I’m sitting here sipping on my No More Milk tea and I figured I should probably make a blog post on breastfeeding! I’ve been meaning to do this for a while. And it will probably come in series as there’s quite a bit of information that I’d like to share.
So my first rule to parenting is taking everyone and anyone’s advice like a grain of salt. So take all of mine like this as well. I’m a first-time, stay at home mom to a now 15-month-old baby girl. Obviously, I’m not a doctor or a lactation consultant. And you should seek medical help when you feel it’s necessary, however, keep in mind that not all doctors, gynecologists, OR even pediatricians are trained in lactation (I genuinely meant it when I said to take everyone and anyone’s advice like a grain of salt). At the end of the day, you’re the mama and you know what’s best and what is working or not working for you and your baby.
So let me tell you how it all started…
Towards the end of my pregnancy, I couldn’t be bothered to do anything. I straight up did not care if I show up to work 10 minutes late, which I shamefully admit I did almost every day like the last month of my pregnancy. My bosses were so understanding and never wrote me up, but I definitely do not recommend…
I remember having intense back pain and I was so itchy, uncomfortable and I couldn’t breathe. Little did I know, I was going to be giving birth about a week after that! Needless to say, my carelessness and inability to find comfort in any position I tried, I forgot to do any research about breastfeeding.
And I had made the decision to breastfeed very early on. I had emotionally and mentally told myself I had no other option. I even gave away all my formula samples, and never once thought it to be a problem.
So that moment when my sweet little baby was placed on my chest just moments after being born, and the nurse told me to immediately put her on my breast, I had NO CLUE how to hold her comfortably in order to do so.
They asked me if she had a good latch, and I was like “SURE!” because it hurt so that must’ve meant she was latching pretty good, right? I’m seriously laughing at myself and how I absolutely didn’t know ANYTHING. What’s sad is that the nurses didn’t even know enough to know for me.
So that first night in the hospital was spent nursing my newborn switching breasts every 15 minutes. I had my eye on the clock for what felt like hours, and couldn’t wait until I switched boobs because it really did hurt. I was exhausted. And at about 3 o’clock, Mark finally just decided to hold her for a while so that I could rest.
They checked on me and checked on her… But there was mix up about how much she weighed a birth and they came in and told me she had dropped 7% of her weight, which was incorrect. Babies always lose a little bit of weight after birth but since they were concerned about her being so close to 10% weight loss, and I being a first-time mom, I immediately regretted taking a nap. And nursed her even more and longer than what they had told me to.
By the second day my milk had come in, I didn’t even get to see the colostrum, which at least meant that my daughter got it all. But I wish I had gotten to see it!
The lactation consultant came in literally as my husband went to pull the car around on the day we were leaving. So I only got a few minutes. And to my surprise, Lily did latch on once pain-free! She is also the one who showed me to nurse on my side, which later on SAVED MY LIFE when it came to catching up on my sleep.
Even so, the next couple days until I saw her first pediatrician, I was in pain and my nipples were dry and cracking and on the verge of bleeding.
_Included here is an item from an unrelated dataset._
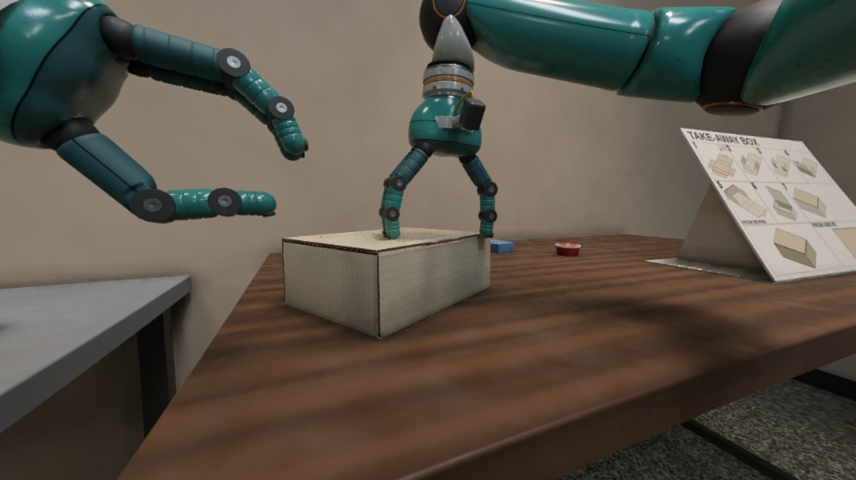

I was nearly in tears nursing her in the office. He was the one who first suggested I get a nipple shield to help. And that is how I managed to get through my first couple of weeks of breastfeeding while having scabbed-over nipples.
If you told me that I would go through all of this while cramping, bleeding heavily and having to care for my own 2nd-degree tear every time I tried to go to the bathroom… I don’t know that breastfeeding would’ve sounded as appealing. But now that I’m thinking about it, I’m glad that things happened this way. I feel like adding the stress of knowing the what-ifs would’ve destroyed me mentally.

I’ll be completely honest. Breastfeeding has been the absolute hardest thing I have ever done. Pregnancy? I survived. Giving birth? 2nd-degree tear – PSH, no problem! But man, breastfeeding is physically, mentally and emotionally tiring. And I’d be lying if I said I didn’t cry (both sad and happy tears), I’d be lying if I said I didn’t bleed, I’d be lying if I said I didn’t think that I could make it a year. But I did… And here I am sitting at 15 months, finally sipping on my No More Milk tea.
You have to want it. You have to want it BAD. And in a lot of cases, you have to think like it’s the only option, but you have to know that it’s OKAY to supplement. I’ll discuss a little bit more on that throughout my series… But attitude is everything. If you’re positive and believe in yourself (as cheesy as that may sound) you could very well just speak it into existence. That is assuming there are no underlying medical inhibitions which we’ll also touch on in the blog posts to come… It won’t be easy but it WILL be worth it, no matter how long your journey lasts.